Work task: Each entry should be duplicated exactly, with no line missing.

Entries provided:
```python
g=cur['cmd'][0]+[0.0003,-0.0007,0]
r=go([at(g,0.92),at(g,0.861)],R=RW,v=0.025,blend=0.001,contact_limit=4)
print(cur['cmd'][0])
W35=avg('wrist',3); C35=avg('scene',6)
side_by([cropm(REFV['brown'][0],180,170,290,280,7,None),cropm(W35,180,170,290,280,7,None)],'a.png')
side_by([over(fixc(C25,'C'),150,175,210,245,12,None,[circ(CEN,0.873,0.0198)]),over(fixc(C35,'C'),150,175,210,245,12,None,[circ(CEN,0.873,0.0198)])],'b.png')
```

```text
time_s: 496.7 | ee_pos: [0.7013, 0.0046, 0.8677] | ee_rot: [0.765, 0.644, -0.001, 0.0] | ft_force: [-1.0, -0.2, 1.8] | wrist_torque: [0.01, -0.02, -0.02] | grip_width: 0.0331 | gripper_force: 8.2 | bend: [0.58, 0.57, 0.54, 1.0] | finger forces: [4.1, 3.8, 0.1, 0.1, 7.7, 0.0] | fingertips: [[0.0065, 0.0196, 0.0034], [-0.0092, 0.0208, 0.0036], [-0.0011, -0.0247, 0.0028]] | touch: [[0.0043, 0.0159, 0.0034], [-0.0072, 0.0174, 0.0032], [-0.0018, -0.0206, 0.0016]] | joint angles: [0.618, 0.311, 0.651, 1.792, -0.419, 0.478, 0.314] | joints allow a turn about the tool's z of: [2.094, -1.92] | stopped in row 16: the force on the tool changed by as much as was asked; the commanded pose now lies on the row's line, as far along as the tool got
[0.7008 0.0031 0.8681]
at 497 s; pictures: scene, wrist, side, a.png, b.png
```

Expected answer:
```python
g=cur['cmd'][0]+[0.0003,-0.0007,0]
r=go([at(g,0.92),at(g,0.861)],R=RW,v=0.025,blend=0.001,contact_limit=4)
print(cur['cmd'][0])
W35=avg('wrist',3); C35=avg('scene',6)
side_by([cropm(REFV['brown'][0],180,170,290,280,7,None),cropm(W35,180,170,290,280,7,None)],'a.png')
side_by([over(fixc(C25,'C'),150,175,210,245,12,None,[circ(CEN,0.873,0.0198)]),over(fixc(C35,'C'),150,175,210,245,12,None,[circ(CEN,0.873,0.0198)])],'b.png')
```

```text
time_s: 496.7 | ee_pos: [0.7013, 0.0046, 0.8677] | ee_rot: [0.765, 0.644, -0.001, 0.0] | ft_force: [-1.0, -0.2, 1.8] | wrist_torque: [0.01, -0.02, -0.02] | grip_width: 0.0331 | gripper_force: 8.2 | bend: [0.58, 0.57, 0.54, 1.0] | finger forces: [4.1, 3.8, 0.1, 0.1, 7.7, 0.0] | fingertips: [[0.0065, 0.0196, 0.0034], [-0.0092, 0.0208, 0.0036], [-0.0011, -0.0247, 0.0028]] | touch: [[0.0043, 0.0159, 0.0034], [-0.0072, 0.0174, 0.0032], [-0.0018, -0.0206, 0.0016]] | joint angles: [0.618, 0.311, 0.651, 1.792, -0.419, 0.478, 0.314] | joints allow a turn about the tool's z of: [2.094, -1.92] | stopped in row 16: the force on the tool changed by as much as was asked; the commanded pose now lies on the row's line, as far along as the tool got
[0.7008 0.0031 0.8681]
at 497 s; pictures: scene, wrist, side, a.png, b.png
```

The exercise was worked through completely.